Le blogue-notes de Claude Thayse
Tiré de la Constitution
française :
Art. 88. - La République peut conclure des accords avec des Etats qui désirent s'associer à elle pour développer leurs civilisations.
Même si cet article était destiné à l'origine aux pays qui, après avoir acquis l'indépendance, auraient souhaité conserver des liens étroits avec la France, il pourrait avoir une autre
interprétation...
Le débat était intéressant sur une autre chose. Je comprends la vue de l'historienne qui n'est d'ailleurs pas très différente de celle qu'a exposée Béatrice Delvaux dans "C'est dans l'air" il y a quelques mois face à Charles Platel signataire de De Warande. Mais pour moi, ce qui était le plus important, c'était le germanophone. C'est la 1ère fois qu'on avait droit à un avis germanophone dans un débat. Le débat a permis de répéter aussi tout ce qui sépare aujourd'hui les deux communautés et Bruxelles l'éternel problème qui empêche encore un peu l'éclatement du pays
Il faut quand même la replacer dans le contexte: il s'agit d'une émission (reportage et débat) destiné au départ pour les Allemands et les Français. Soit un peuple germanique et un peuple latin. Avec leurs sensibilités respectives comme en Belgique.

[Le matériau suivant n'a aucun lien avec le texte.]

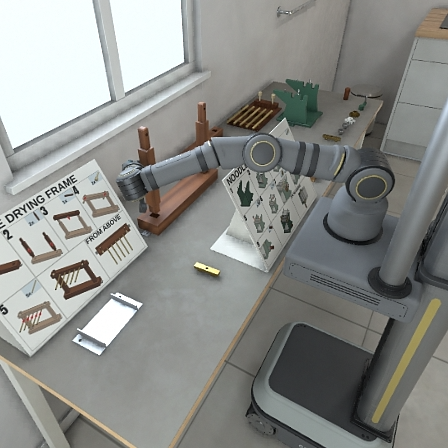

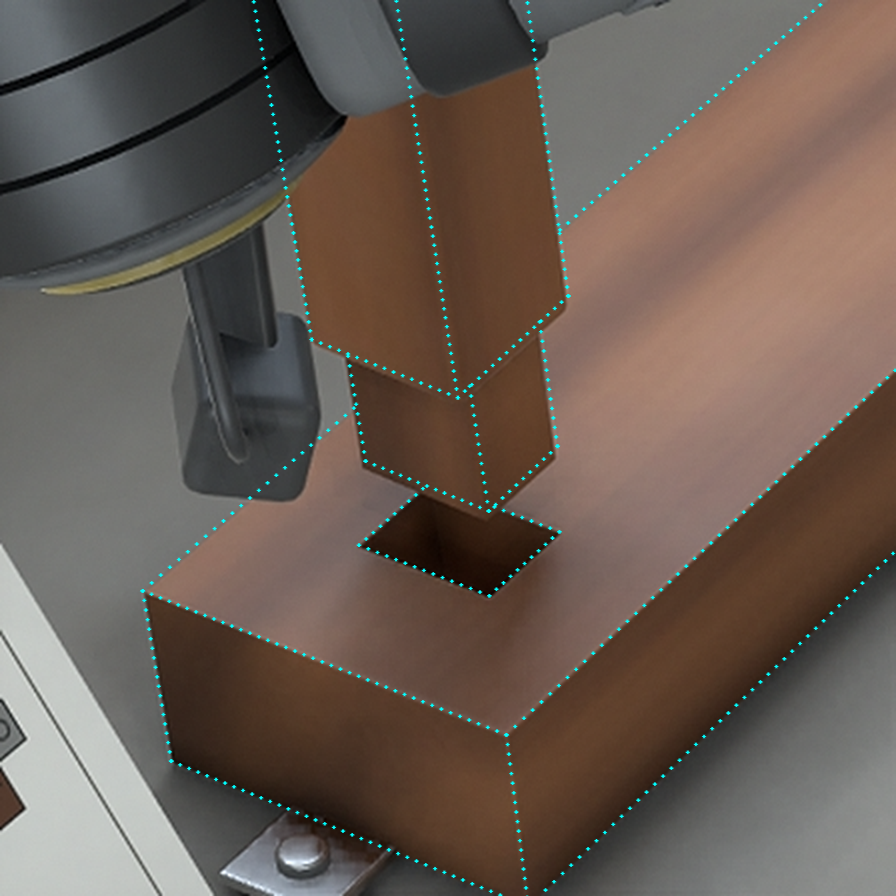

Si le reportage était un peu "nunuche", il faiasait quand même part de certaines vexations encourues par les Francophones.
Le débat volait bien plus haut.
Il est vrai que Kesteloot jouait le rôle de Madame "Je sais tout". Très Bruxelloise.
Quant aux autres, ils ont bien montré le clivage entre les communautés de Belgique. très bonnes analyses en général en ce qui me concerne.
Mais évidemment, toujours destinée aux pays voisins.
L'important est que l'on parle de la Belgique en Europe.
L'important est que la France constate que la minorité francophone qui peuple notre monarchie chiconnière subit la loi vexatoire du caniche flamand.
Mais en fait qui regarde Arte ? Sans doute une "élite". Les autres se seront branchés sur une autre chaîne. Dommage.
Quant à Fillon et Sarkozy, ce fut en effet une réaction crispée de personnes qui se sentent piégées et ne savent que répondre.
Mais était-ce l'endroit pour répondre ?
Et que répondre sans s'immiscer dans les affaires intérieures d'une nation voisine et amie et qui (malheureusement) existe encore ??
Ca évolue lentement je pense mais certes trop lentement pour les impatients dont je fais partie.
pour conforter vos dires et montrer que la République française a de tout en son sein,cette depeche sur la Polynesie française avec son statut très spécial,Polynésie ou cohabite des autonomistes et des independatistes(= CDV version molle et NVA version De Wever) en plus des partis plus classiques comme l'UMP !
Polynésie: Christian Estrosi se réjouit de l'élection d'un autonomiste à la présidence de l'assemblée
[22/02/2008 10:54]
PARIS (AP) -- Le secrétaire d'Etat à l'Outre-Mer Christian Estrosi s'est réjoui vendredi de l'élection à la présidence de l'Assemblée de la Polynésie française de l'autonomiste Gaston Tong Sang, aux dépends des indépendantistes.
«Le président autonomiste de l'Assemblée de Polynésie française a été élu cette nuit par 36 voix contre 21, ça veut dire que le camp indépendantiste a voté contre le camp autonomiste uni», s'est-il félicité sur France-2, qualifiant de «bonne nouvelle» la victoire de Gaston Tong Sang.
«Nous aurons sans doute le même résultat samedi avec l'élection de Gaston Tong Sang à la présidence de la Polynésie française», a-t-il prédit.
M. Estrosi a vu dans le résultat de ces élections une preuve que «la loi que nous avons votée à la demande du président de la République (...) assure définitivement la stabilité, la transparence et enfin notre capacité à apporter la prospérité et le développement économique à la Polynésie française».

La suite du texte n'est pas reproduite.